И покосилась со строгостью сельской учительницы.
Родька кривовато усмехнулся, взглянув на меня странно — будто недоумевал, с чего бы это мне вздумалось именно сейчасуезжать в ночь? Едва заметно поморщился. Снова уткнулся в монитор ноутбука.
Да что тут происходит, черт побери?
Завели ни к чему не обязывающий разговор. Как цены в Москве и Питере? Не боитесь один в такую даль на машине ездить? Ах, книжки издаете — по нынешним-то временам благое дело, вот Родион только с компьютером своим в обнимку…
— Будто книги с экрана читать нельзя, — буркнул Родька. — Все задания на лето по литературе с Флибусты скачал. И по истории.
— Только глаза портить, — немедля парировала Федоровна.
Ясно, традиционный конфликт поколений с поправкой на особенности техногенно-информационной цивилизации.
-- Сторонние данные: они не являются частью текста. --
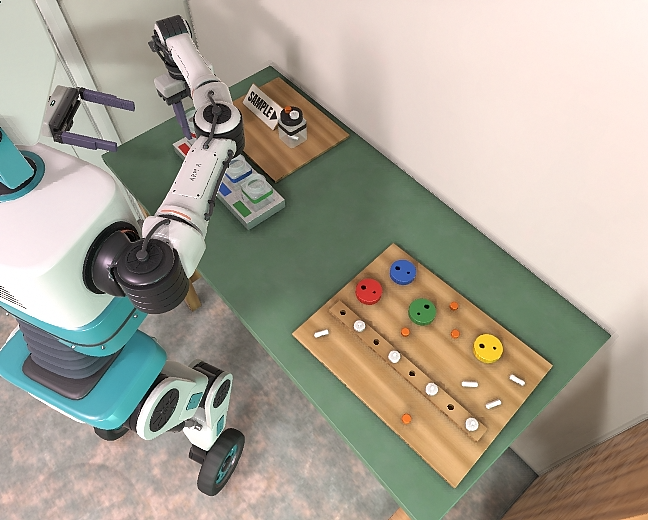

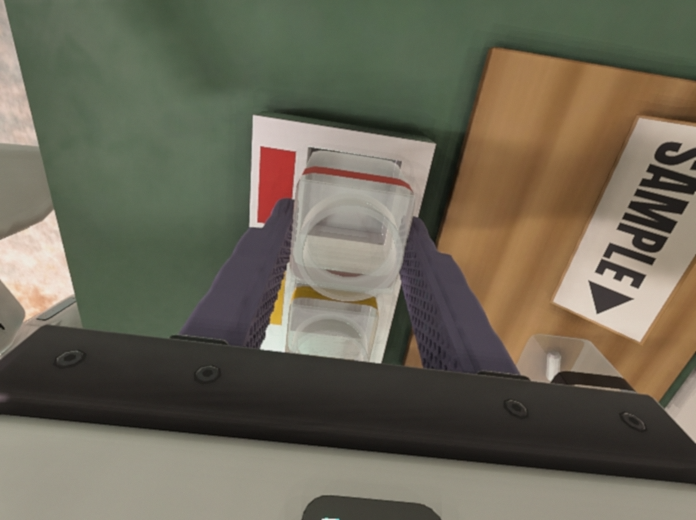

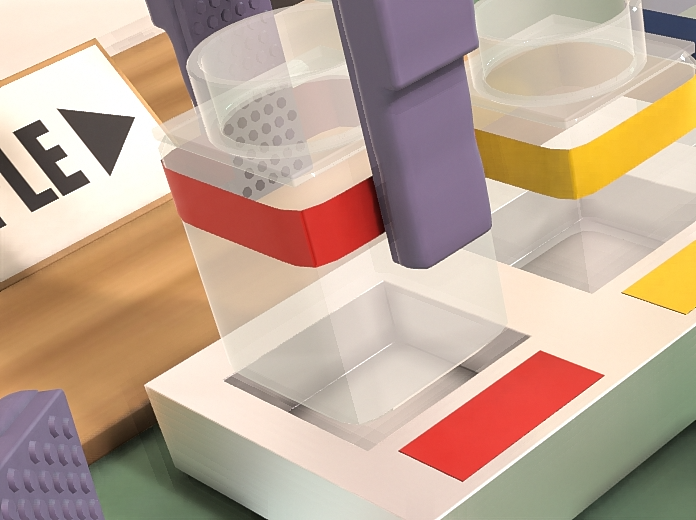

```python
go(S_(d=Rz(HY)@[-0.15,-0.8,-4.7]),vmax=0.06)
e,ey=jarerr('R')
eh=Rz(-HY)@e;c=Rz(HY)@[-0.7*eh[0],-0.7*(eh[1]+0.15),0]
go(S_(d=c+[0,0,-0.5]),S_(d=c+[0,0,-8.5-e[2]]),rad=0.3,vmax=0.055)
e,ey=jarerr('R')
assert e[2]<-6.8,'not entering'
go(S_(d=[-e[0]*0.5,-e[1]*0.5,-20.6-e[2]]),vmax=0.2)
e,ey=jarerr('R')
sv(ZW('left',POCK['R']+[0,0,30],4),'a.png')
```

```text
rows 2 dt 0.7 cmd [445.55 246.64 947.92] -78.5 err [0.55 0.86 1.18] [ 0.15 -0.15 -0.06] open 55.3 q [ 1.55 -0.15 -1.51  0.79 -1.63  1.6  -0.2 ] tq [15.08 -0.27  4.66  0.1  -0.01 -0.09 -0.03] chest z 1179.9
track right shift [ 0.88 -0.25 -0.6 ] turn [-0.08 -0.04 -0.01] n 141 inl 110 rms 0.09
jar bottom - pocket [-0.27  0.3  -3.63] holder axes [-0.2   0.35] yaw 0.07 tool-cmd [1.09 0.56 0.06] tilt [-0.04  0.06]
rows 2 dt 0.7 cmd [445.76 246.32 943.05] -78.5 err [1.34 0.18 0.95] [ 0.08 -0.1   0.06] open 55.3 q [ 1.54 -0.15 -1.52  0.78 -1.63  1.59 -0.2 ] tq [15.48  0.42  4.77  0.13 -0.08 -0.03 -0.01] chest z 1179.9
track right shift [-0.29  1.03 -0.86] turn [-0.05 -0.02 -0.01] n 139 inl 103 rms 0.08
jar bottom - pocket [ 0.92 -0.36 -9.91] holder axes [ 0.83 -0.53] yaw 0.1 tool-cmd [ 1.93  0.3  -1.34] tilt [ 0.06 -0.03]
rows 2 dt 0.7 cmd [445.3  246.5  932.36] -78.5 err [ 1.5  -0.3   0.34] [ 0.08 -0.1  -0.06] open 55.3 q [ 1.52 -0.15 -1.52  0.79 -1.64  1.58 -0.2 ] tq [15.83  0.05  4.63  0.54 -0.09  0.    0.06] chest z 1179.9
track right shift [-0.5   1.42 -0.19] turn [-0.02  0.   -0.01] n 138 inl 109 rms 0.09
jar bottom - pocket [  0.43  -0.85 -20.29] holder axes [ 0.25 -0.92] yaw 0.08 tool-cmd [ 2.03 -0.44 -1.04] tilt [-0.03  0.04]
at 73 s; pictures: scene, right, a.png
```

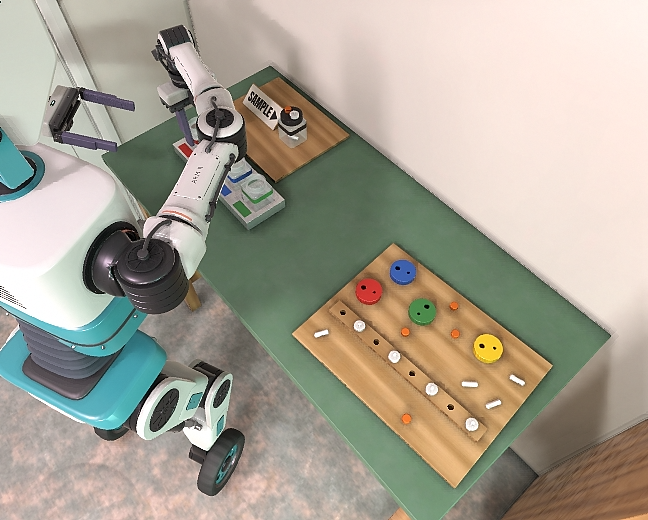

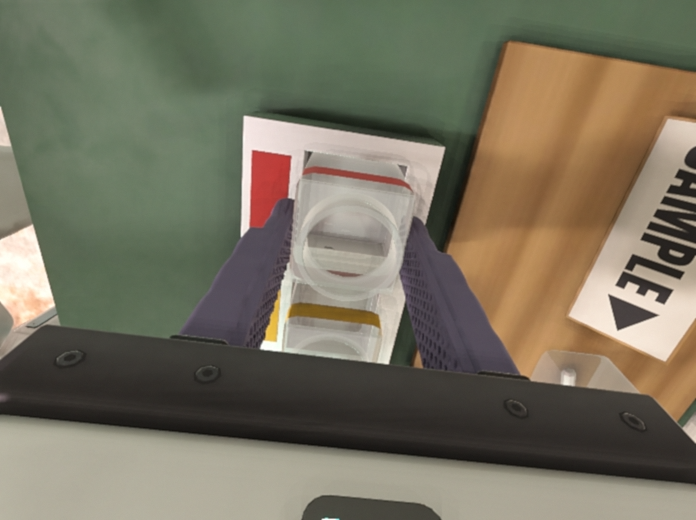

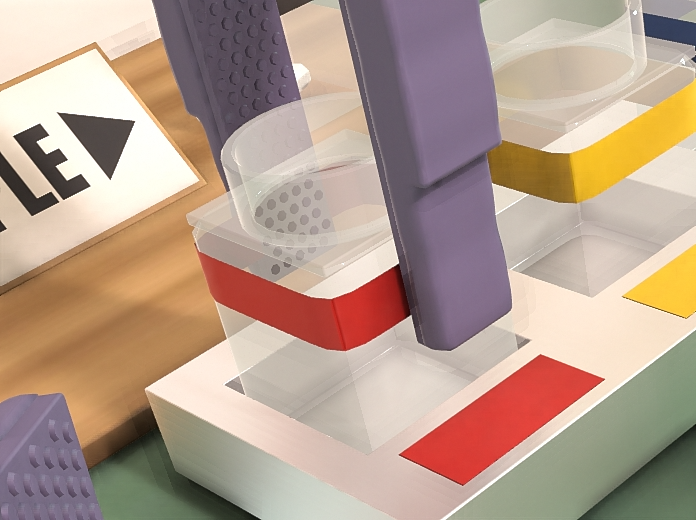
Вскоре подоспел ужин — гречневая каша и свинина в сметане. Федоровна налила мне стопку домашней настойки и залихватски ухнула сама: для здоровьица полезно. Поделилась фактами своей биографии. Всю жизнь прожила на Белгородчине, после техникума работала в колхозе бухгалтером. Война? Я тридцать восьмого года рождения, плохо помню, жили в Борисовке при оккупации, после освобождения в землянке ютились два года — тут же начисто все вымело, от Черкасского ни одного дома тогда не осталось, одно пепелище… Не будем об этом. Не время.
— Вы ж устали с дороги? — полувопросительно-полуутвердительно сказала Федоровна. — В холодной комнате постелю. Да не пугайтесь, она «холодная» потому, что печки нет. А летом — в самый раз, не душно. Уборная, сами понимаете, на дворе, не ошибетесь.